Dow falls more than 150 points to close out a losing week

Stocks fell on Friday to close out a tough week as traders weighed President-elect Joe Biden’s $1.9 trillion stimulus plan along with the latest earnings from some of the biggest U.S. banks.

The Dow Jones Industrial Average closed 177.26 points lower, or 0.6%, at 30,814.26. Earlier in the day, the Dow was down more than 300 points. The S&P 500 dipped 0.7% to 3,768.25, and the Nasdaq Composite slid 0.9% to end the day at 12,998.50.

Dow Inc. and Chevron both fell more than 3% led the 30-stock average lower. Energy dropped 4%, posting its worst one-day decline since late November, pressuring the S&P 500.

The Dow and Nasdaq posted weekly declines of 0.9% and 1.5%, respectively, to snap four-week winning streaks. The S&P 500 also lost 1.5% over that time period.

Biden’s proposal, called the American Rescue Plan, includes increasing the additional federal unemployment payments to $400 per week and extending them through September, direct payments to many Americans of $1,400, and extending the federal moratoriums on evictions and foreclosures through September.

The plan also calls for $350 billion in aid to state and local governments, $70 billion for Covid testing and vaccination programs and raising the federal minimum wage to $15 per hour.

“There is real pain overwhelming the real economy — the one where people rely on paychecks, not investments, to pay for their bills and their meals and their children’s needs,” Biden said during a speech in Delaware Thursday night.

Tom Essaye, founder of The Sevens Report, said the proposal was “being met by a ‘sell the news’ reaction as markets already priced in most of what was included.”

“Plans for future historical stimulus, easy Fed policy and vaccines are now well known, and as such those catalysts simply don’t have the positive influence on stocks that they have over the past few months,” he added.

A third major relief bill has been widely expected in recent weeks, especially after the December labor market report saw the economy lose jobs and Democrats won two key Senate races in Georgia, giving Biden’s party narrow control of both houses of Congress.

“There was a fair amount of transparency as this deal came to fruition,” said Keith Buchanan, portfolio manager at GLOBALT. This made it easier for investors to price in the proposal’s potential impact on risk assets ahead of time, he said.

It remains unclear whether Biden’s proposal will be welcomed in a sharply divided Congress.
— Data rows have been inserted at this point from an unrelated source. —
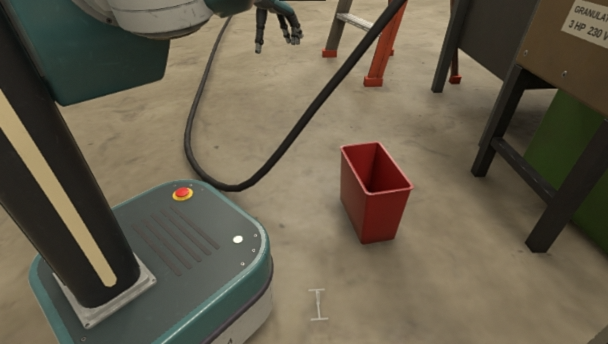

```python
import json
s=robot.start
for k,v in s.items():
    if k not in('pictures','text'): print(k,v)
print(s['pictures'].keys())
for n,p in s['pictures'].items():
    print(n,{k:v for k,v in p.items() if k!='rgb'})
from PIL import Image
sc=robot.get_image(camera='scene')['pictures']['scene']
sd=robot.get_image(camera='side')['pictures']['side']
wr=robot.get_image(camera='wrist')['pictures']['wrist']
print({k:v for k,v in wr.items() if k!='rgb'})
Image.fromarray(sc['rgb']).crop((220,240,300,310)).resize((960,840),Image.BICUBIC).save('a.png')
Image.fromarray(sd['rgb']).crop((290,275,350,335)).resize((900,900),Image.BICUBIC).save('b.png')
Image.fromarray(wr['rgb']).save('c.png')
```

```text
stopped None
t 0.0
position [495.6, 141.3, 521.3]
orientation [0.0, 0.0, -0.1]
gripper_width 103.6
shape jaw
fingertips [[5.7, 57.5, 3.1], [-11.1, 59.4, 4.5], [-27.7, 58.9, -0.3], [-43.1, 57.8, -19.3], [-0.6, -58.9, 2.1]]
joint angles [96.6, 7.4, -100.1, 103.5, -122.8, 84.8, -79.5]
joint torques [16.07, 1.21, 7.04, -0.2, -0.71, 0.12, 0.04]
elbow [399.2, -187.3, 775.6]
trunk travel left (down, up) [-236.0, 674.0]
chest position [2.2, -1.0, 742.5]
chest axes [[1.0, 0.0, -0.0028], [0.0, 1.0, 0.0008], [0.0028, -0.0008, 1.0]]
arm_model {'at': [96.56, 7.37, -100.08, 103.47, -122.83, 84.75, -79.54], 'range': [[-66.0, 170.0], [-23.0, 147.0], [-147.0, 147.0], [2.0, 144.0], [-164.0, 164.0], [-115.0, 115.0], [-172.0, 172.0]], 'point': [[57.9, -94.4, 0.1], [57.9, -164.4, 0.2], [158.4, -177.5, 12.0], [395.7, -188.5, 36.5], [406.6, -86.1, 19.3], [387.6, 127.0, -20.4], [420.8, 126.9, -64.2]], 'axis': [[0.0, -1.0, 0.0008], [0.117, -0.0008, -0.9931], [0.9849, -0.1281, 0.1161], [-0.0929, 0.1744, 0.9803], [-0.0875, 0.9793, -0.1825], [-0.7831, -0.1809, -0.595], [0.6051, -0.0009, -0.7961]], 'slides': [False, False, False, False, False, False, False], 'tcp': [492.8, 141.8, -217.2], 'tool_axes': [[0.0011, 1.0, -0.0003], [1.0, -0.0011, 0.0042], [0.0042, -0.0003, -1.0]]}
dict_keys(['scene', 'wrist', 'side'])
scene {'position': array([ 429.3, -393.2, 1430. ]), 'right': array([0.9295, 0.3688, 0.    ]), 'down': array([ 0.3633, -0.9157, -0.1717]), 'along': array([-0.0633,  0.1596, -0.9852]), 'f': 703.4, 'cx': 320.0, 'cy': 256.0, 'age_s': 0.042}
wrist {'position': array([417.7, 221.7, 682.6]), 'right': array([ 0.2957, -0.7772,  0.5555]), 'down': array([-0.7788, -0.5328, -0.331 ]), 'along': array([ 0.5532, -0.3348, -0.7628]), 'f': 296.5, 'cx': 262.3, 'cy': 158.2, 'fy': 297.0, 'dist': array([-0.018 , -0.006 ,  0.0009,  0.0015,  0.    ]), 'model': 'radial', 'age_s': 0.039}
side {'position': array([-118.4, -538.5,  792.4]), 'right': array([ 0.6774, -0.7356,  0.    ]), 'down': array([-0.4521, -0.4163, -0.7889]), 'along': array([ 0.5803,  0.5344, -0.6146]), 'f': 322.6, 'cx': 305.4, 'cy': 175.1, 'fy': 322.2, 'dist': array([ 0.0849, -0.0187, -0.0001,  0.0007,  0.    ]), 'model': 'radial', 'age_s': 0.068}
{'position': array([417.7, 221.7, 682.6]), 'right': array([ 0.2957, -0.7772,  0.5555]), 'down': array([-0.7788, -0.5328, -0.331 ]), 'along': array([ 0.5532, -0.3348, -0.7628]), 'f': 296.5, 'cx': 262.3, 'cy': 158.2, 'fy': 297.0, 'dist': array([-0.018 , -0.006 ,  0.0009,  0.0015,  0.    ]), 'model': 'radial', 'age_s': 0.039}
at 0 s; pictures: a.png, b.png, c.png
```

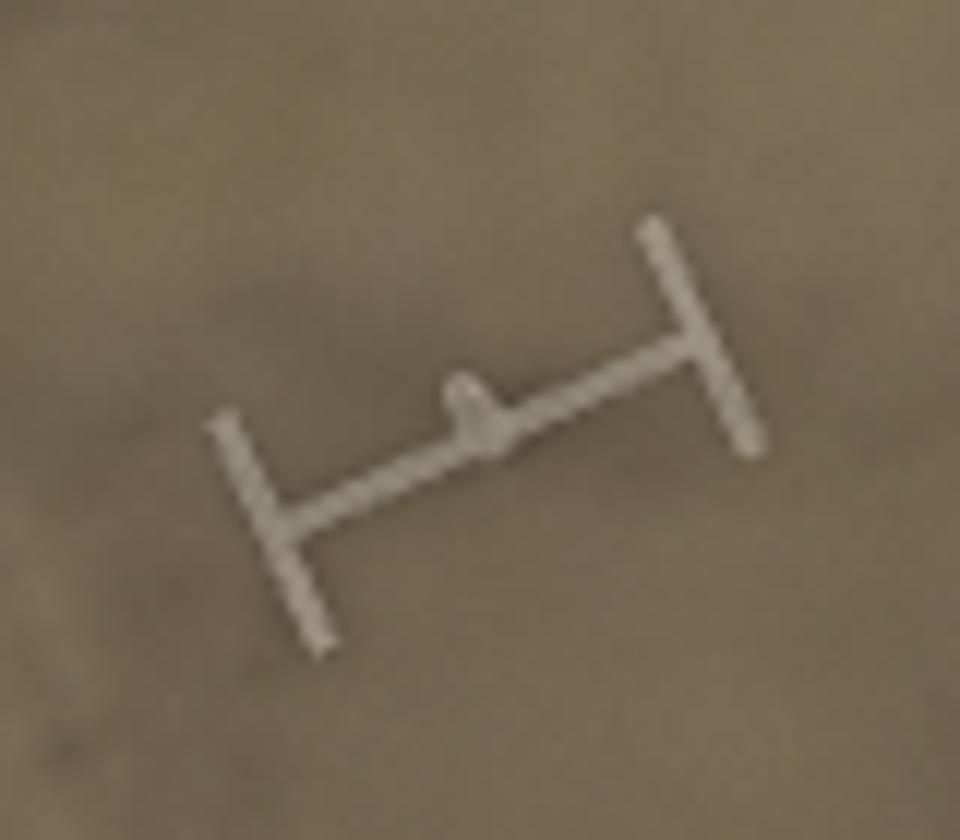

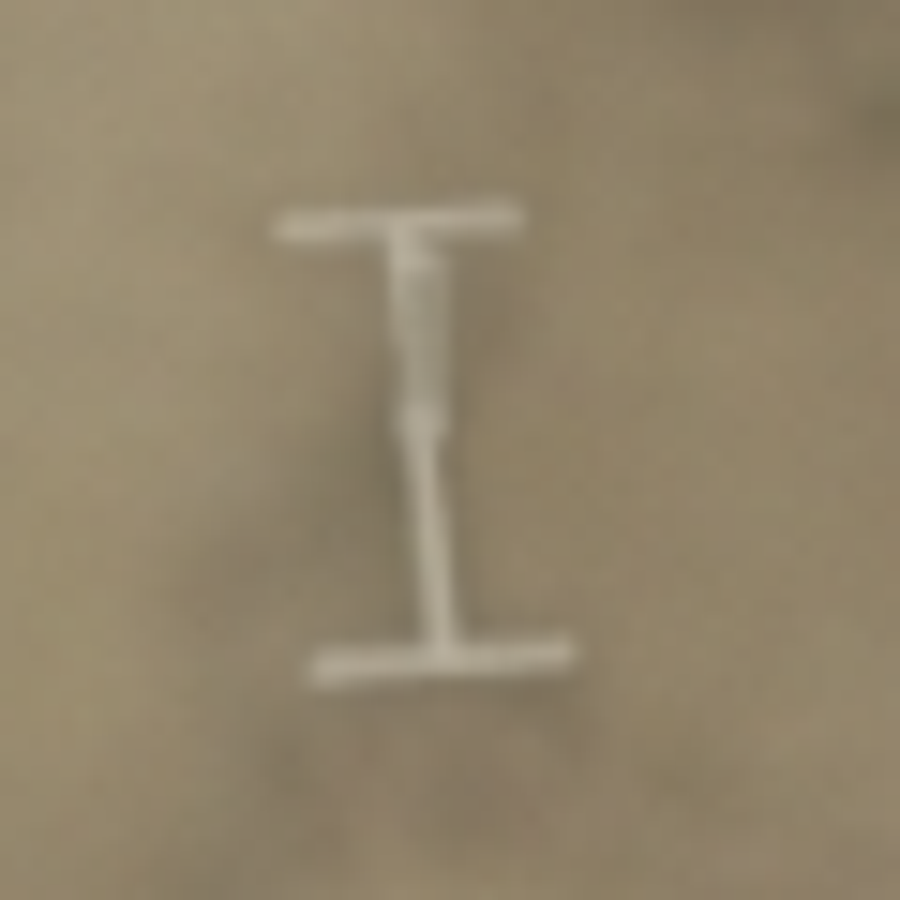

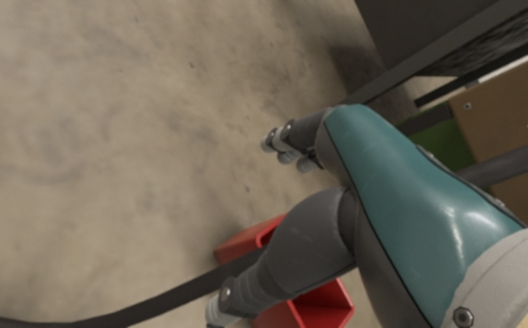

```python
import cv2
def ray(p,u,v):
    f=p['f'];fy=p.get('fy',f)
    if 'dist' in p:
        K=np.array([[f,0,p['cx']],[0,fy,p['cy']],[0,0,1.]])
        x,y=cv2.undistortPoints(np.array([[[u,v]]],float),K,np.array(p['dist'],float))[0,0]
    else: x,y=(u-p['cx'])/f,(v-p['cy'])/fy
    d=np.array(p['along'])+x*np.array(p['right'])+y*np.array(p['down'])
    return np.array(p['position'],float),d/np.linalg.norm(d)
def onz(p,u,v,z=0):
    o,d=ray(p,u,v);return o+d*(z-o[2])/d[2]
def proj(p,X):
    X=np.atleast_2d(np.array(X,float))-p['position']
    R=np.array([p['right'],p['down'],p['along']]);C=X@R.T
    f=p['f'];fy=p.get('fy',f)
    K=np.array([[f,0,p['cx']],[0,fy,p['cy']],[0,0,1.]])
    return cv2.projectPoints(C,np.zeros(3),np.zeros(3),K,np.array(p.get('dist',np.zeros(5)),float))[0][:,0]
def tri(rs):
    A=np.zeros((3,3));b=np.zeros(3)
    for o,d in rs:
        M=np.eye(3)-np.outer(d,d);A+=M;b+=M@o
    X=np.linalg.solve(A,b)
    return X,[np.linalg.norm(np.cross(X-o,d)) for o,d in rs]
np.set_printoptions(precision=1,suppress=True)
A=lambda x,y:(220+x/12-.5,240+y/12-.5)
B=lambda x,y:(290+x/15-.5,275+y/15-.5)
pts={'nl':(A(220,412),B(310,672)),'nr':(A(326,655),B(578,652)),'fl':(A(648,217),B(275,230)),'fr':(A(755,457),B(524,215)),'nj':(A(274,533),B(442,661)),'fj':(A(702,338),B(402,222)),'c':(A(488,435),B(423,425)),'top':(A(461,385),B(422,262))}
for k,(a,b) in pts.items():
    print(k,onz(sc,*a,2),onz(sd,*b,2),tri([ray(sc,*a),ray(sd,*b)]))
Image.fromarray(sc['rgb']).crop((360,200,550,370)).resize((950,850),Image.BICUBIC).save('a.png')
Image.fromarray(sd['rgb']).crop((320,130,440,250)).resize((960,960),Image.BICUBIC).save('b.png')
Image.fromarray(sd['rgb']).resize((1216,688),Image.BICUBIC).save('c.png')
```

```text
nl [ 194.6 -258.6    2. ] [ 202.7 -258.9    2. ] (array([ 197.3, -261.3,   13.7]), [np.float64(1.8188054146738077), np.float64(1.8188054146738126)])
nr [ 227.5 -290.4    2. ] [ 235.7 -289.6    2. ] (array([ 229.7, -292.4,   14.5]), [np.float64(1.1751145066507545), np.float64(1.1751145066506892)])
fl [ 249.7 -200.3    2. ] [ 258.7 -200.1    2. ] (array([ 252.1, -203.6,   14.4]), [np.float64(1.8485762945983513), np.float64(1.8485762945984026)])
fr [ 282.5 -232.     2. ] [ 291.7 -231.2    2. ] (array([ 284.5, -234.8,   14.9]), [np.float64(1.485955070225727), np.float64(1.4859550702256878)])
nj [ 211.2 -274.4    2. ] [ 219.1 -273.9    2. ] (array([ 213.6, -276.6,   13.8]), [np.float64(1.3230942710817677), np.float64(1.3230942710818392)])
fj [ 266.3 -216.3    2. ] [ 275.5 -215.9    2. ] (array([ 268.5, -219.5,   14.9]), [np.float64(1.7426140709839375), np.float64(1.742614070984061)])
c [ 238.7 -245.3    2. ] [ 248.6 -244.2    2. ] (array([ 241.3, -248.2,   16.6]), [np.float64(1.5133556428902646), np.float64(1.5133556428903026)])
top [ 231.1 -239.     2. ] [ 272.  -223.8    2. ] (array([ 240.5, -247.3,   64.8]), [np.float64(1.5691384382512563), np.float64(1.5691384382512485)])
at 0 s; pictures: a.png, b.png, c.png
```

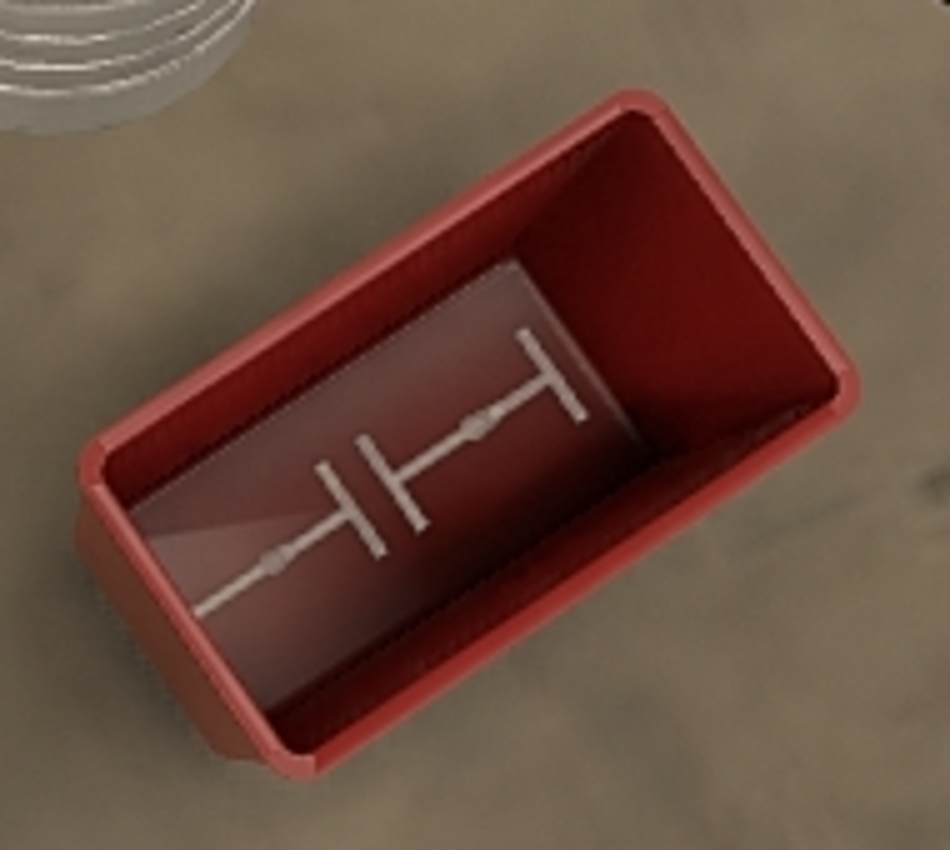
Though Democrats hold both houses, they will need to sway moderate members of their own party, such as West Virginia Sen. Joe Manchin, and some Republicans to increase spending. Democrats originally pushed for another multi-trillion package last year before agreeing to a $900 billion bill in December.

Nonetheless, CNBC’s Jim Cramer noted that famed investor David Tepper’s outlook on stocks is still positive.

“I don’t want to say he’s wildly bullish. I would say he’s very constructive,” Cramer said Friday on “Squawk on the Street.” “He saw this coming. He knew to get out and now he feels there are pockets where you should be in, pockets of very reasonable valuations.”

On Friday, investors got fresh looks at major banks such as JPMorgan Chase, Citigroup and Wells Fargo. JPMorgan reported better-than-expected earnings, but the stock fell more than 1%. Wells Fargo and Citigroup also declined 7.8% and 6.9%, respectively, even after posting earnings that beat analyst expectations.

Meanwhile, the U.S. Commerce Department said retail sales fell 0.7% in December. Economists polled by Dow Jones expected sales to remain flat.